Dog beach may soon become official

The Orange County Board of Supervisors began the process Tuesday of making the Santa Ana River mouth an off-leash, official dog beach. County law requires leashes for visiting canines, though the rules are seldom enforced.
(Kevin Chang / Daily Pilot)

Orange County leaders on Tuesday began paving the way for the sand bar at the mouth of the Santa Ana River to become an official dog beach.

In a unanimous vote Tuesday, the county Board of Supervisors approved the first reading of an ordinance that would change county law to permit off-leash dogs along the stretch of sand straddling the Newport Beach and Huntington Beach border.

If the ordinance passes the board’s second reading in May, the area — which over the years has become a de-facto dog beach — will be designated as the first official off-leash parcel in unincorporated Orange County since leash restrictions were first enacted in 1975.


The earliest the leash law could be lifted is June.

“The dog park has been there for so many years,” said Supervisor Michelle Steel, who initiated the change. “This is just common sense. When you go out there and look at them, those dogs are free. There are so many happy dogs there.”

The issue of leash laws at the Santa Ana River mouth came to the forefront late last year after Newport Beach Mayor Diane Dixon said she was fielding complaints from nearby homeowners about unleashed dogs and dog waste.

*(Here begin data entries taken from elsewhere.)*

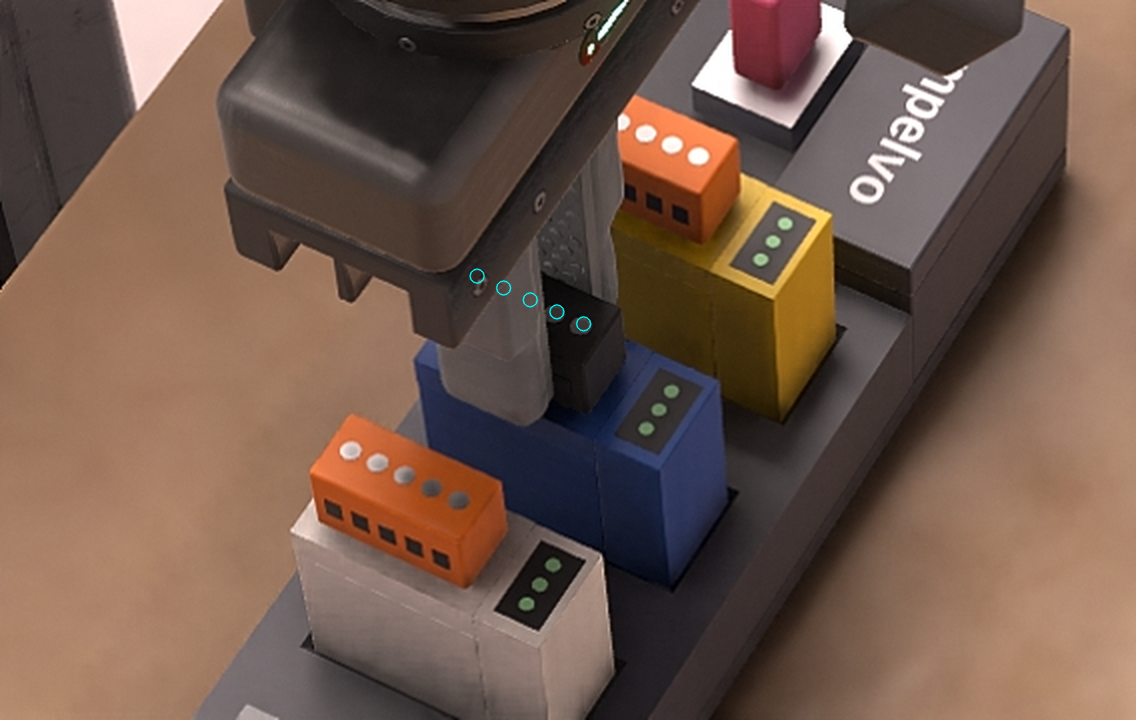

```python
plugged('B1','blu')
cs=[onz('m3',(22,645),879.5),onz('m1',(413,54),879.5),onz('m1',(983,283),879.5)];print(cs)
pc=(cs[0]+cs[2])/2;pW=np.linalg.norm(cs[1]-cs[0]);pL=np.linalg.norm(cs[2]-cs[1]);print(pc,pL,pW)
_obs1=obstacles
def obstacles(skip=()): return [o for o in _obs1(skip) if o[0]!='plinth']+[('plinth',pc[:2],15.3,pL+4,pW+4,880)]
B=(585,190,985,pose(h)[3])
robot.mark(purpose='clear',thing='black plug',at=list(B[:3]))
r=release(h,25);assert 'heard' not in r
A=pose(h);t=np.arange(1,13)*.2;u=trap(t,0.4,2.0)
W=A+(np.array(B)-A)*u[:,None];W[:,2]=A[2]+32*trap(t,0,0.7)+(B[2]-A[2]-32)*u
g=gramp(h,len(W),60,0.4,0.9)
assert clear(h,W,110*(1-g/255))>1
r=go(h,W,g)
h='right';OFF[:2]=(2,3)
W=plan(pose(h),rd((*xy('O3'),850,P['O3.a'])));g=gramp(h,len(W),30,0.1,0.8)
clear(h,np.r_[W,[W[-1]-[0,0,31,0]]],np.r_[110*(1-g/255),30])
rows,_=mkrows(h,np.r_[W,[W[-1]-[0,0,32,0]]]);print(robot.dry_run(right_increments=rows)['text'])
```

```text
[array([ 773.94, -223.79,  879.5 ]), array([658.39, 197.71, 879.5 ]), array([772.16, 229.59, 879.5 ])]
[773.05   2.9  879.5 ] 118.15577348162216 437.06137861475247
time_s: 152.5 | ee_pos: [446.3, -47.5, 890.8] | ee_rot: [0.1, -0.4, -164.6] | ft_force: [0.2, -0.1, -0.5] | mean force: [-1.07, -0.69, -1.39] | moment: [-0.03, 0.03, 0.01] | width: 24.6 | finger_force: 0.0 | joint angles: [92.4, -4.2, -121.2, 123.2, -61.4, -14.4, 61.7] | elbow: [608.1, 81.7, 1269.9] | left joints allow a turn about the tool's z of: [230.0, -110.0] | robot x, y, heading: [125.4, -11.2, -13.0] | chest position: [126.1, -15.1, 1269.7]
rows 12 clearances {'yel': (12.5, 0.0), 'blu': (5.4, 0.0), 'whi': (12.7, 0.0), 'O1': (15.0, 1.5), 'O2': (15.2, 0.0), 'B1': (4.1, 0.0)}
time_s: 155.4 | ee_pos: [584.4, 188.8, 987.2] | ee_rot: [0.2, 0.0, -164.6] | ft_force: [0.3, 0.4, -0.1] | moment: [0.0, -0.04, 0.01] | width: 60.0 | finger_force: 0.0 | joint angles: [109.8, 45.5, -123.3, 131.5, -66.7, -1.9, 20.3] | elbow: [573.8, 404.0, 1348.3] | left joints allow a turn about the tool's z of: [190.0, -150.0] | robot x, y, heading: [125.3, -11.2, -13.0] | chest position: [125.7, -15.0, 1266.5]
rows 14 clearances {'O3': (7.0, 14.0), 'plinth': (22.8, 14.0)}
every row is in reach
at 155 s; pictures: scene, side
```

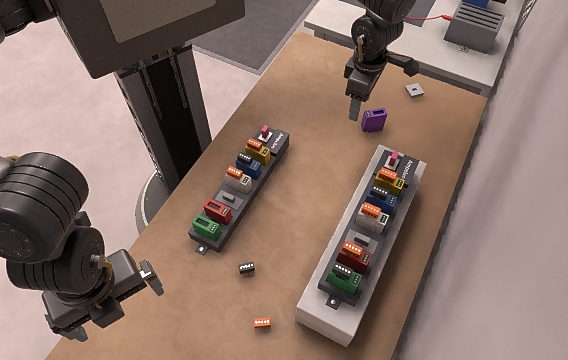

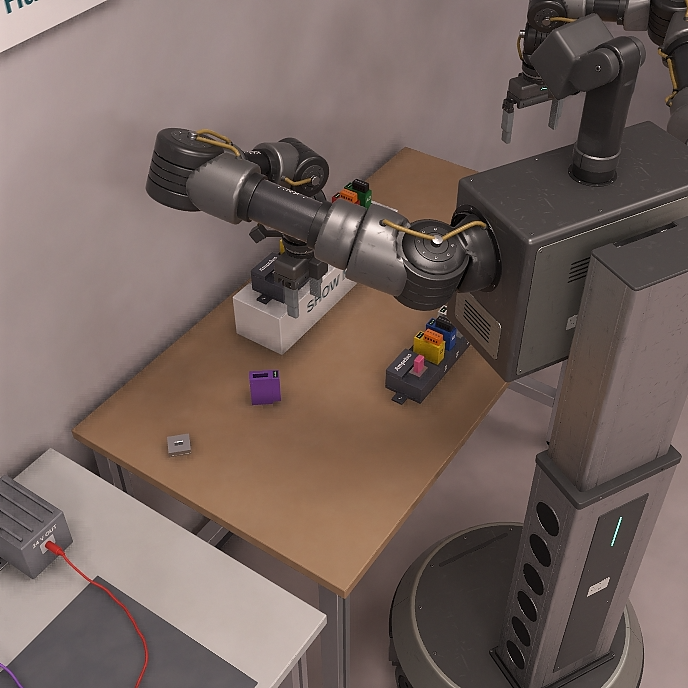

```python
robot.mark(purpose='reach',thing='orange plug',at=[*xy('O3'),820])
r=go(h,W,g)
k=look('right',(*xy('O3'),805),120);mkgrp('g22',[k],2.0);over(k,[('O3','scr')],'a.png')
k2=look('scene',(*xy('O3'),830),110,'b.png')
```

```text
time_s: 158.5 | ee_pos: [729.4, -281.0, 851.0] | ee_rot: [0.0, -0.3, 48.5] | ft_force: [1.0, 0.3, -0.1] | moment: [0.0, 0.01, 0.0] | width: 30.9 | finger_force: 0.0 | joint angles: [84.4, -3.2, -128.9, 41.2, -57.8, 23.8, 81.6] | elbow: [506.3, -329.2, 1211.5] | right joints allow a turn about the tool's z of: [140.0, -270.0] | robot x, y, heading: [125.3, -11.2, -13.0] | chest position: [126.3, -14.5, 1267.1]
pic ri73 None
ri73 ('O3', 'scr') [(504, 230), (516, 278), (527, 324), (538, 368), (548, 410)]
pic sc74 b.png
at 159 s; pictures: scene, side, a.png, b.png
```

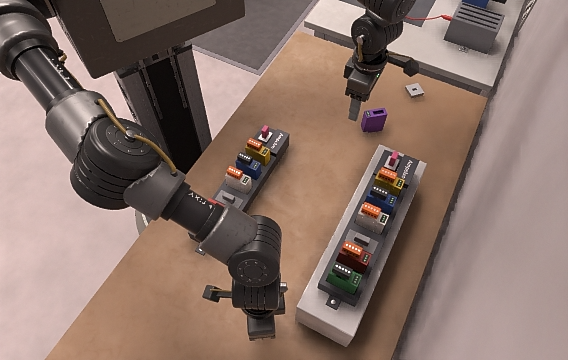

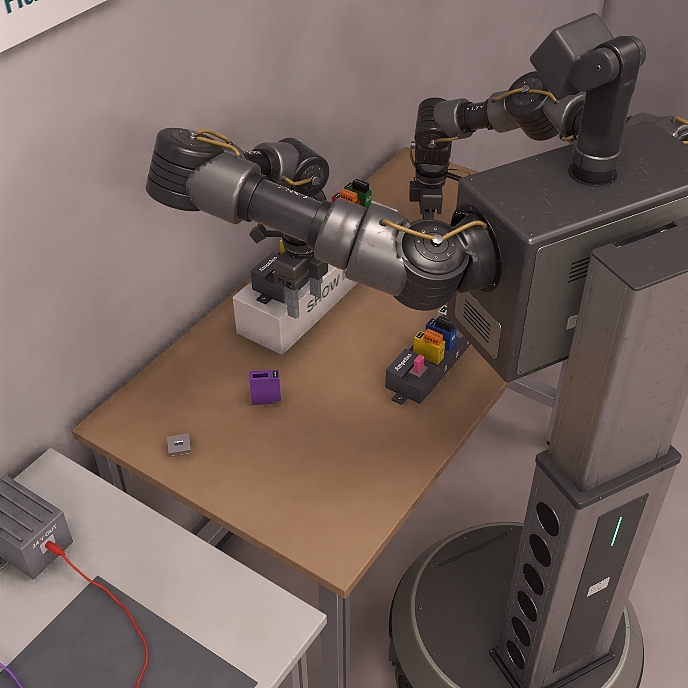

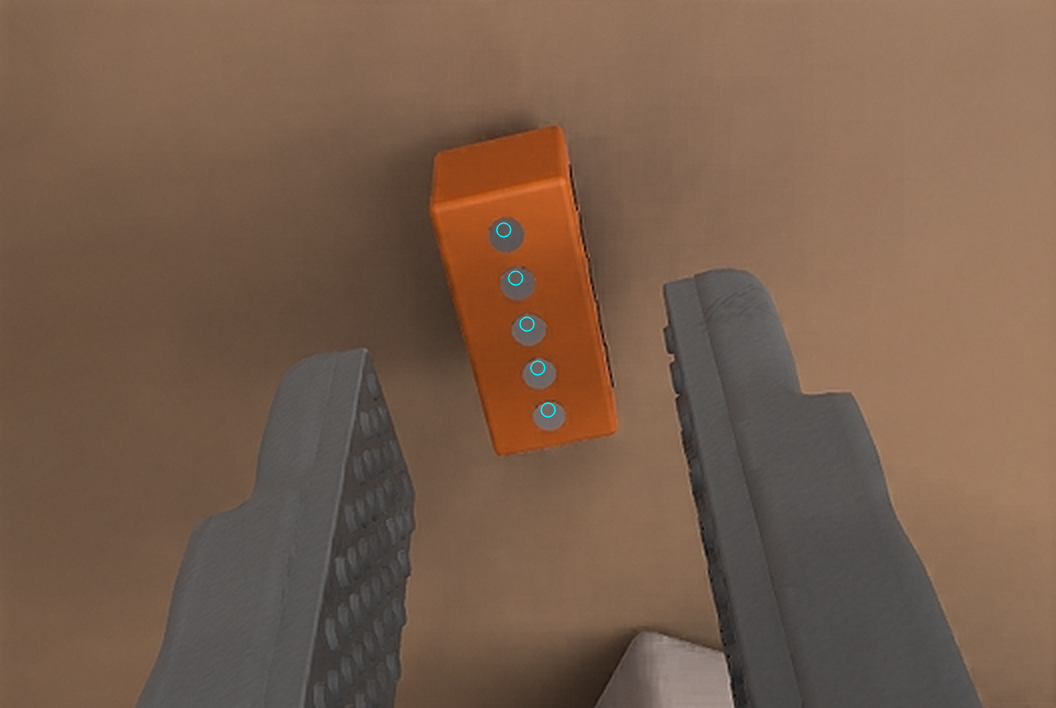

In response, the city conducted an online survey to determine whether Newport residents favored the city enforcing the county leash laws. Hundreds responded, with the majority asking the city to leave the area alone.

The river mouth isn’t regularly patrolled, so it’s difficult for sheriff’s deputies to cite owners who aren’t following the rules, city staff have said.

In March, after two hours of passionate testimony from dog owners who frequent the spot, the city’s Parks, Beaches and Recreation Commission voted unanimously to reject a proposal to have city animal-control officers enforce leash restrictions there. The commission instead suggested that the county look into designating the area as an official dog beach.

In response, Dixon, city staff, dog beach advocates and Steel, who represents Newport, began working on a proposal to that effect.

The issue has been an emotional one, pitting dog lovers who frequent the beach against West Newport residents who oppose the off-leash zone idea.

Vivien Hyman — who lives at Summit Street and Seashore Drive in a home overlooking the river mouth — raised concerns about off-leash dogs harming water quality and posing a threat to public safety. Hyman has said that she’s been chased by dogs, stepped in their feces and seen them run from their owners and into her garage.

“This is a public beach. It’s for the public; it’s not for dogs,” Hyman said Tuesday.

If the proposal passes the supervisors’ second reading, the city has indicated it will put up additional signage, install doggie bag dispensers and add more trash containers along its side of the beach.

Newport also would consider adding a paved path to improve access, officials have said.

Newport council candidate and dog beach advocate Mike Glenn, who has led the effort to preserve the beach as dog-friendly, celebrated the board’s vote Tuesday.

“This area has always been a dog beach,” he said. “There were a few squeaky wheels who bent the ear of people who weren’t aware of the history. We have some really fantastic momentum and I look forward to the next council meeting on the subject.”